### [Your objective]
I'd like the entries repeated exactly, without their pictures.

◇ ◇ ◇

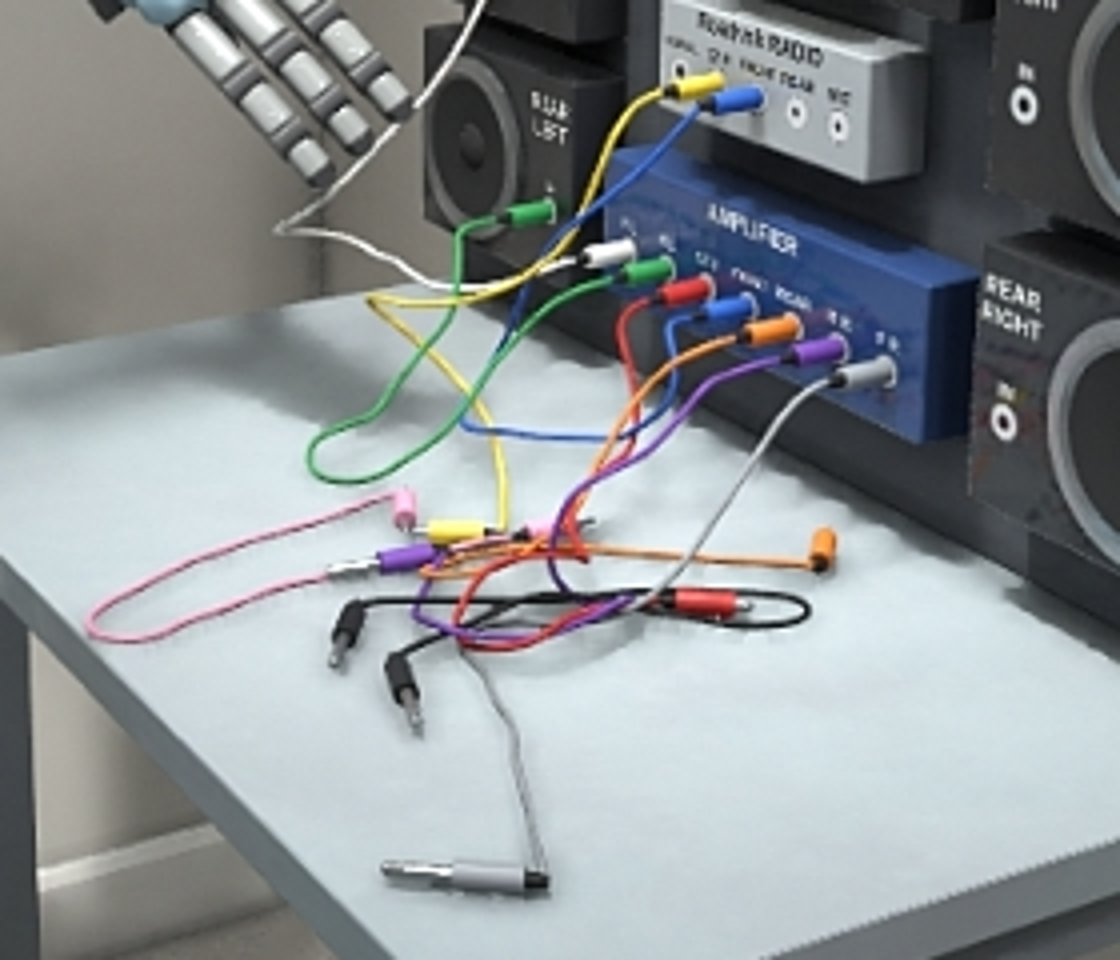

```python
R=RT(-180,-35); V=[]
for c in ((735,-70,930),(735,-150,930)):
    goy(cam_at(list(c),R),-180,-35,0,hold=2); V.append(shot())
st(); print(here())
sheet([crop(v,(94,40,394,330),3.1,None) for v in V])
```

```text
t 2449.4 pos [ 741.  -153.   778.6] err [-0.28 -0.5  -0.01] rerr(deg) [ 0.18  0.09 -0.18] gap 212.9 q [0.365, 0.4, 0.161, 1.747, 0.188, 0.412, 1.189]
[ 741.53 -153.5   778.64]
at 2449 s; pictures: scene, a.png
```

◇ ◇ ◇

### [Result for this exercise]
```python
R=RT(-180,-35); V=[]
for c in ((735,-70,930),(735,-150,930)):
    goy(cam_at(list(c),R),-180,-35,0,hold=2); V.append(shot())
st(); print(here())
sheet([crop(v,(94,40,394,330),3.1,None) for v in V])
```

```text
t 2449.4 pos [ 741.  -153.   778.6] err [-0.28 -0.5  -0.01] rerr(deg) [ 0.18  0.09 -0.18] gap 212.9 q [0.365, 0.4, 0.161, 1.747, 0.188, 0.412, 1.189]
[ 741.53 -153.5   778.64]
at 2449 s; pictures: scene, a.png
```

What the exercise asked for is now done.